Neste momento a ministra pretende mais ouvir do que falar sobre “políticas públicas”. Sua gestão já teve seus primeiros momentos de polêmica quando desapareceu do site do MinC o selo “Creative Commons”, que licencia, sem pagamento de direito autoral, o uso de criações, as mais diversas, no universo digital, mas a assessoria do ministério assegurou que o selo foi retirado na reforma do site e que já foi anunciada a sua volta. A ministra também tem deixado claro que não vai privilegiar o setor musical, em especial compositores e cantores, setor cultural ao qual está mais ligada.
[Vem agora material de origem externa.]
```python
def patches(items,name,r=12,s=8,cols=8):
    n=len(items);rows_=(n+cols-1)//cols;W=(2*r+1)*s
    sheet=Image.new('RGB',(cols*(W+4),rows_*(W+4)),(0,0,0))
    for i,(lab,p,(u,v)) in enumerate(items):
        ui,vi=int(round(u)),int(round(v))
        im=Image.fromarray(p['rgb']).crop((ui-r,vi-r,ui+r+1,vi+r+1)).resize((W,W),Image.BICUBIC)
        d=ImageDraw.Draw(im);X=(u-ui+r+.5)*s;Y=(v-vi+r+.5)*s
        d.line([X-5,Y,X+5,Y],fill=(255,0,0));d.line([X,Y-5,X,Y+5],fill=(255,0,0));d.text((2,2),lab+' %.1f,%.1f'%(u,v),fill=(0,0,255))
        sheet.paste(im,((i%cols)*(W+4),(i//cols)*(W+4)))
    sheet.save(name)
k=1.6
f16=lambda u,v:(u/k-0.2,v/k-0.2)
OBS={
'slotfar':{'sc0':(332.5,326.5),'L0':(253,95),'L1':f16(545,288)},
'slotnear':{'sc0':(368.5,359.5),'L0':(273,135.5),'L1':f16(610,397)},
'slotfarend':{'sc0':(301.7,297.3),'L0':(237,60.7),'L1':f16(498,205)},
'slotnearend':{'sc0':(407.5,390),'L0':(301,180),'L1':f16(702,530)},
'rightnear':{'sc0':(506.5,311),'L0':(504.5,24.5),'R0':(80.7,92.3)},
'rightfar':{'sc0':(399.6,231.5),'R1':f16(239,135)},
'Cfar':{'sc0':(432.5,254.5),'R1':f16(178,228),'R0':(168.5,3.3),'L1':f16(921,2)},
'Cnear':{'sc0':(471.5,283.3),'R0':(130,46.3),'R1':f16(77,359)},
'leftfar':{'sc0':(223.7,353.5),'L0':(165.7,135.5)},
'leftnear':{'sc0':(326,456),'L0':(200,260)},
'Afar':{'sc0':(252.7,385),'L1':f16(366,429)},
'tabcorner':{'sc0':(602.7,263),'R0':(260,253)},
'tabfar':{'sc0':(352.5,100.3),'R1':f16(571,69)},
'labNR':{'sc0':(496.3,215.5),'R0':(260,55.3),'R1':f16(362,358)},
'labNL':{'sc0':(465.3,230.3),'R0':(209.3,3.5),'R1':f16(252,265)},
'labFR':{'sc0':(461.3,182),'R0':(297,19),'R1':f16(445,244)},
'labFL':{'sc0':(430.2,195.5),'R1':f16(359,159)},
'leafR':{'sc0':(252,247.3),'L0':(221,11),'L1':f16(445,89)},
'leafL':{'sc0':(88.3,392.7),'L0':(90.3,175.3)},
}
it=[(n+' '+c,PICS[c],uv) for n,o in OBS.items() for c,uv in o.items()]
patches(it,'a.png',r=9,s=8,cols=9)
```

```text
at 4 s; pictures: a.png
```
Para a convulsiva área cinematográfica, por enquanto, ela não estabelecerá diretrizes. Está na fase de “ouvir todos os setores” que compõem a atividade. Os Pontos de Cultura também ocupam lugar nobre nas preocupações de Ana de Hollanda. Ela promete apoiar a rede de mais de 5 mil Pontos já instalados em todos os cantos do país, seja em grandes periferias urbanas, seja em aldeias indígenas, pequenos povoados ou terreiros de religiões afro-brasileiras.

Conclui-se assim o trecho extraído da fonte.